34. SLANK DAN GERAKAN SOSIAL

34. SLANK DAN GERAKAN SOSIAL

Tampilnya sebuah group Band dalam sebuah panggung politik, rasanya bukan hal baru di negeri ini. Demi menggapia impian menjadi pemimpin dan dapat mendulang popularitas, maka menggandeng para artis merupakan sebuah pilihan yang logis. Tak heran, mendekati sebuah perhelatan politik, para artis terus diburu. Memiliki artis terbaik sudah bisa menjamin kesuksesan.SLANK MEDIA

Tetapi apa yang berbeda dari Slank ketika memilih berada di balik Jokowi-JK? Apa makna besar ketika pada Sabtu 15 Juli 2014 Slank mengadakan Konser ‘2 jari’ di Gelora Bung Karno di lagi mengadakan Pesta Rakyat di Monas pada 20 Oktober? Apa rahasia di baliknya?

Tiga Periode

Mempelajari ‘riwayat’ hidup Slank, sejak berdiri Tahun 1983, kita bisa membaginya dalam tiga periode. Periode pertama, bisa disebut masa awal yang sulit, yakni 1983-1989. Grup yang cikal bakalnya dari grup bernama Cikini Stones Complex (CSC) yang dibentuk oleh Bimo Setiawan Almachzumi / Bimi Setiawan Sidharta (Bimbim).

Tidak ada ideal selain menyanyikan lagu-lagu Rolling Stones dan tidak menyanyikan lagu lagi. Dengan gaya yang mirip akhirnya kebosanan begitu cepat menghantui. Dari sana Bimbim mengajak saudaranya Denny dan Erwan untuk menginisiasi Slank bersama tambahan Bongky (guitar) dan Kiki (guitar).

Ada nuansa baru karena mereka mulai lebih kreatif dengan menyanyikan lagu-lagu gubahan sendiri. Tetapi penampilan mereka yang ‘slenge’an’, alias sedikit seleboran, biasa saja dan begitu biasa’, tidak saja memunculkan kebosanan pendengar, tetapi bahkan secara internal. Erwan memilih mengundurkan diri karena tidak ada harapan untuk tetap ‘eksis’ dalam grup ini.

Masa sulit tidak dilihat secara negatif oleh personil lainnya. Mereka justeru terus berusaha hingga tahun 1990 grup yang berjenis “Rock- Blues” masuk dapur rekaman dan mengantar mereka pada periode kedua yang menakjubkan (1990-1999).

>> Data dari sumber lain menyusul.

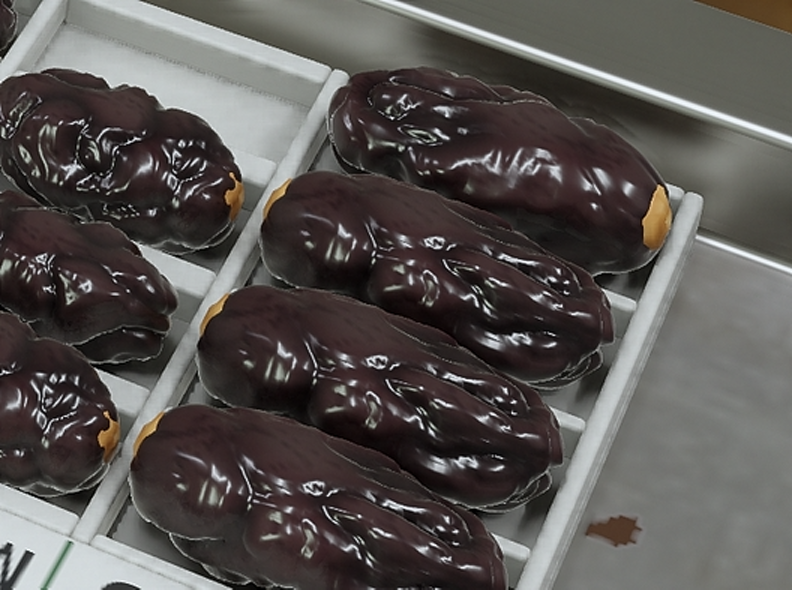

Mereka tidak saja melahirkan Album perdana: Suit…Suit….He….He….(Gadis Sexy) yang sanggup menarik perhatian dari dominasi atas lagu-lagu Malaysia (seperti Issabela), tetapi membangkitkan animo musik Indonesia.

Secara sangat mengalir, Album Kedua (Kampungan), Ketiga (Piss), Keempat (Generasi Biru), dan Kelima (Minoritas), muncul begitu mengalir. Hal itu pula yang memunculkan begitu banyak permintaan untuk show yang menggiurkan. Sayangnya, kehadiran permintaan dikira harus dijawabi dengan penampilan tetap ‘prima’ hal mana telah menjerumuskan Bimbim dan Kaka dalam jurang narkoba.

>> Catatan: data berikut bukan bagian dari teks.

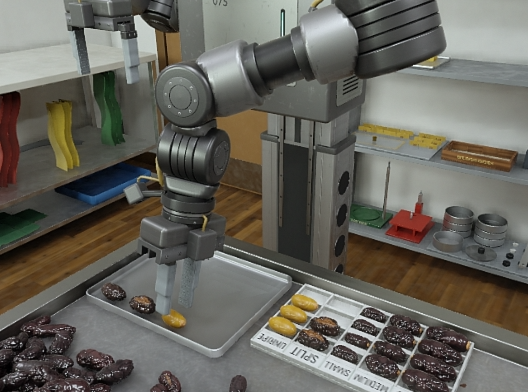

Pamoritas dan narkoba justeru kian mencekam. Kelahiran Album keenam Lagi Sedih bisa jadi lebih menggambarkan suasana sedih dalam grup. Bongky, Indra, dan Pay (kemudian diikuti Reynold) memilih mundur. Yang terjadi, para Slankers justeru tidak diam menyikap secara positif angka celaka ‘tahun ke-13’ Slank.

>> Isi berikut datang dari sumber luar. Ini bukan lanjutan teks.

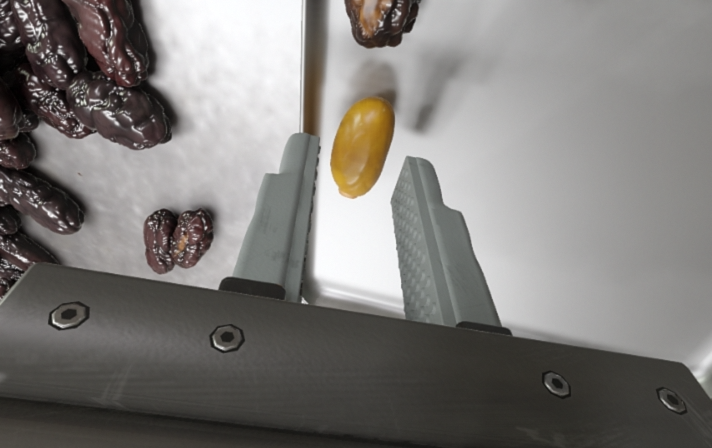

Lebih lagi, aneka peristiwa yang terjadi menyadarkan bahwa narkoba bukan jalan keluar. Ia justeru menghampakan. Dalam refleksinya sesudahnya, Bimbim dan Kaka menyadari, asumsi bahwa narkoba membantu kreativitas ditentang. Rangkaian almum terutama 1-3 saat belum terjerumus dalam narkoba justeru dianggap sebagai álbum terbaik.

Kejatuhan itu telah melahirkan sebuah semangat untuk memasuki periode kelahiran baru (2000 sampai kini). Masuknya Abdee, Ridho, dan Ivanka pada tahun 19977. tidak saja menyadarkan mereka yang terlibat narkoba untuk ‘balikin’, tetapi juga ‘suntikan’ positif dari Abdee dan Ridho yang sama sekali tidak menggunakan narkoba membawa semangat positif.

Tidak hanya itu. Slank telah berubah tidak sekedar solider dengan kelompok marginal tetapi juga beruapa terlibat mengadakan sebuah pembaharuan nasional. Lahirnya álbum Mata Hari Reformasimelahirkan semangat perjuangan. Sebuah Indonesia Baru untuk ikut dalam perjuangan.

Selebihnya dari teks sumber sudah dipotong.